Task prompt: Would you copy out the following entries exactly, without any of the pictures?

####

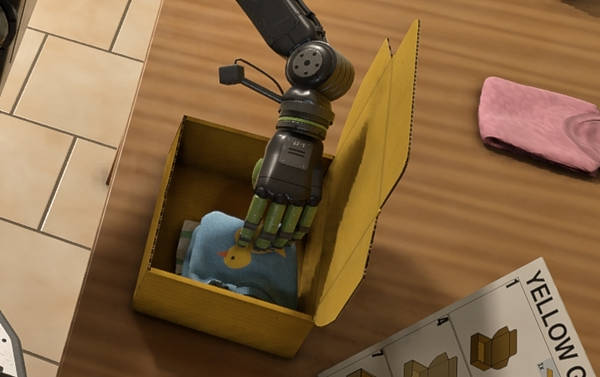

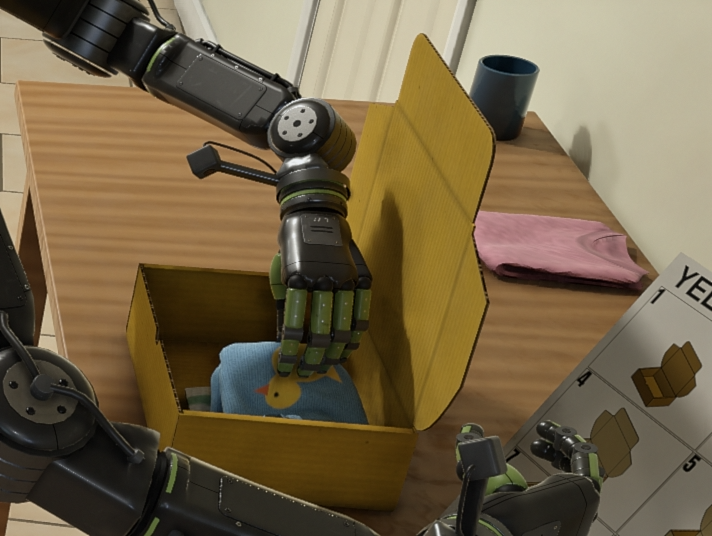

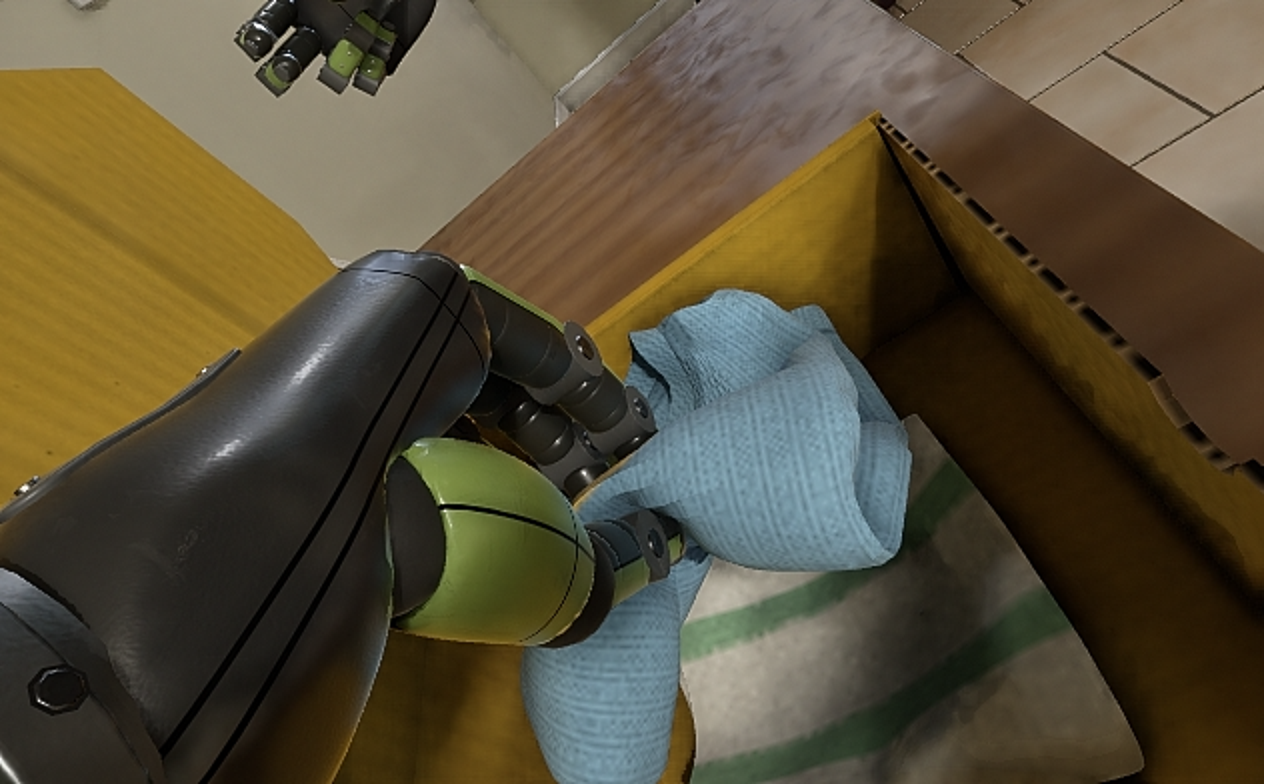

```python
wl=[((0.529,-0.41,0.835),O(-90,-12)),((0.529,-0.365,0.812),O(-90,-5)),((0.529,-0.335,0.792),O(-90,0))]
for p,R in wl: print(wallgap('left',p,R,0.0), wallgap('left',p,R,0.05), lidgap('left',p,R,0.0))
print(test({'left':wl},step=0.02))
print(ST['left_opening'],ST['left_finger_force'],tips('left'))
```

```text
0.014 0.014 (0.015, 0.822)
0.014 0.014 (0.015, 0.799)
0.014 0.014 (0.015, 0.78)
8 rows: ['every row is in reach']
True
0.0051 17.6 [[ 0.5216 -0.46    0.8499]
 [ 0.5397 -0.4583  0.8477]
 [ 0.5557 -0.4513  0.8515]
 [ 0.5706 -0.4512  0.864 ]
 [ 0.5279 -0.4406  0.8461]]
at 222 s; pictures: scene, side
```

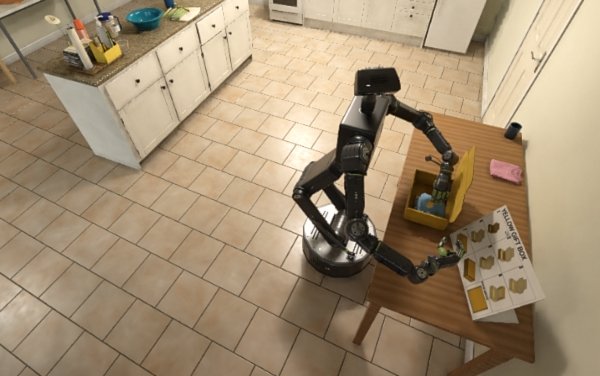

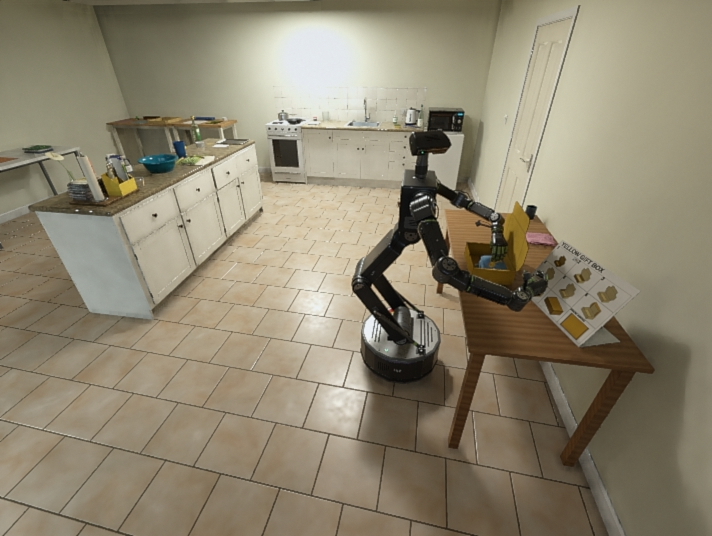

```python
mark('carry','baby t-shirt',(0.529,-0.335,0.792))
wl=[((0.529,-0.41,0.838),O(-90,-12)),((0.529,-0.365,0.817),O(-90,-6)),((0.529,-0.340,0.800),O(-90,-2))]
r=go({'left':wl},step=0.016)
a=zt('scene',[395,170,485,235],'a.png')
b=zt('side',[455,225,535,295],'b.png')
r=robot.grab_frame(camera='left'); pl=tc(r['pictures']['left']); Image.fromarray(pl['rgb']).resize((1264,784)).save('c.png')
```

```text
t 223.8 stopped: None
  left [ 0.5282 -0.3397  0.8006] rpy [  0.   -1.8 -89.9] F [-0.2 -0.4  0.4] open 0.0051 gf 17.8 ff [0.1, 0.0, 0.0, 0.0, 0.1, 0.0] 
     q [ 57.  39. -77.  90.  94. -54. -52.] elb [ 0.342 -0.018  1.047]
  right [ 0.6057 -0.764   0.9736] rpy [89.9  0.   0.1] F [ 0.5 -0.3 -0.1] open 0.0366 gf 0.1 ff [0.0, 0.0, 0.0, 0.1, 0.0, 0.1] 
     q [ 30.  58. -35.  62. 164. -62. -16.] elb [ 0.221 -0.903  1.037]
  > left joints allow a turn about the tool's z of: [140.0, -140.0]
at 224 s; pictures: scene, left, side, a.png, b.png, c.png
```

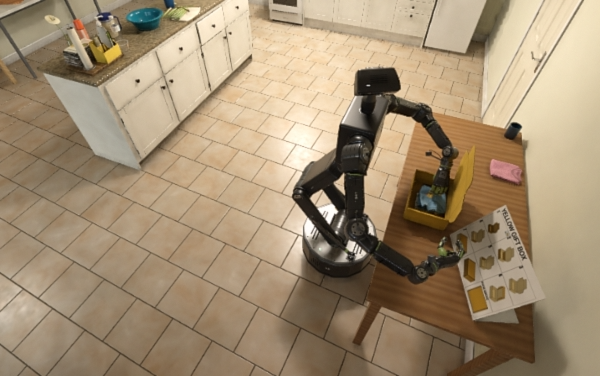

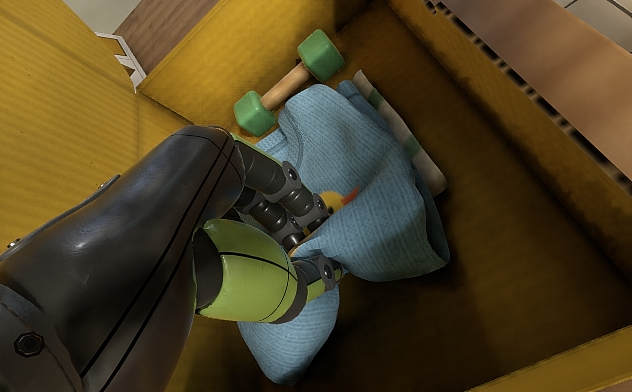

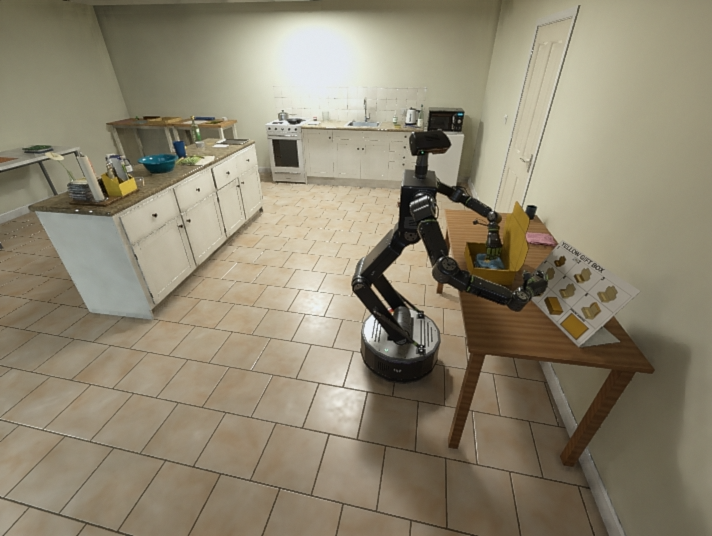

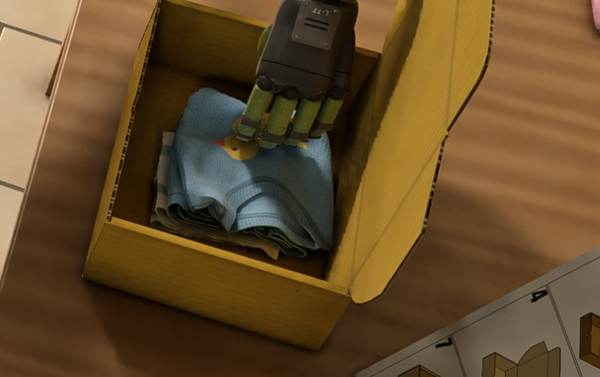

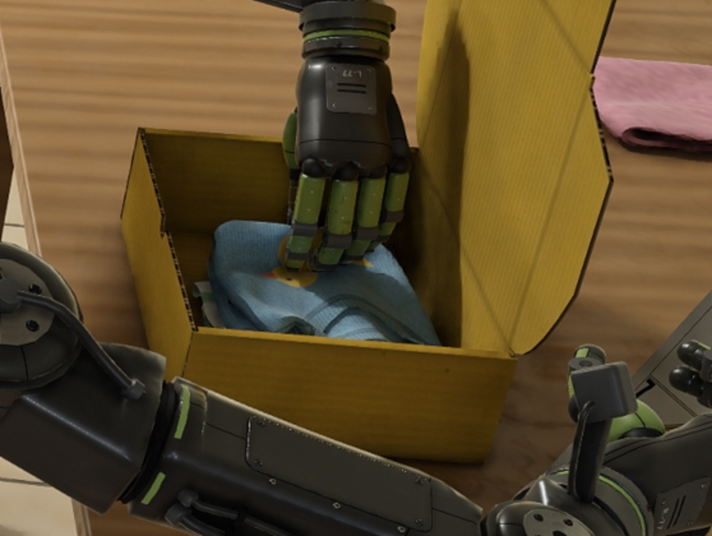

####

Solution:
```python
wl=[((0.529,-0.41,0.835),O(-90,-12)),((0.529,-0.365,0.812),O(-90,-5)),((0.529,-0.335,0.792),O(-90,0))]
for p,R in wl: print(wallgap('left',p,R,0.0), wallgap('left',p,R,0.05), lidgap('left',p,R,0.0))
print(test({'left':wl},step=0.02))
print(ST['left_opening'],ST['left_finger_force'],tips('left'))
```

```text
0.014 0.014 (0.015, 0.822)
0.014 0.014 (0.015, 0.799)
0.014 0.014 (0.015, 0.78)
8 rows: ['every row is in reach']
True
0.0051 17.6 [[ 0.5216 -0.46    0.8499]
 [ 0.5397 -0.4583  0.8477]
 [ 0.5557 -0.4513  0.8515]
 [ 0.5706 -0.4512  0.864 ]
 [ 0.5279 -0.4406  0.8461]]
at 222 s; pictures: scene, side
```



```python
mark('carry','baby t-shirt',(0.529,-0.335,0.792))
wl=[((0.529,-0.41,0.838),O(-90,-12)),((0.529,-0.365,0.817),O(-90,-6)),((0.529,-0.340,0.800),O(-90,-2))]
r=go({'left':wl},step=0.016)
a=zt('scene',[395,170,485,235],'a.png')
b=zt('side',[455,225,535,295],'b.png')
r=robot.grab_frame(camera='left'); pl=tc(r['pictures']['left']); Image.fromarray(pl['rgb']).resize((1264,784)).save('c.png')
```

```text
t 223.8 stopped: None
  left [ 0.5282 -0.3397  0.8006] rpy [  0.   -1.8 -89.9] F [-0.2 -0.4  0.4] open 0.0051 gf 17.8 ff [0.1, 0.0, 0.0, 0.0, 0.1, 0.0] 
     q [ 57.  39. -77.  90.  94. -54. -52.] elb [ 0.342 -0.018  1.047]
  right [ 0.6057 -0.764   0.9736] rpy [89.9  0.   0.1] F [ 0.5 -0.3 -0.1] open 0.0366 gf 0.1 ff [0.0, 0.0, 0.0, 0.1, 0.0, 0.1] 
     q [ 30.  58. -35.  62. 164. -62. -16.] elb [ 0.221 -0.903  1.037]
  > left joints allow a turn about the tool's z of: [140.0, -140.0]
at 224 s; pictures: scene, left, side, a.png, b.png, c.png
```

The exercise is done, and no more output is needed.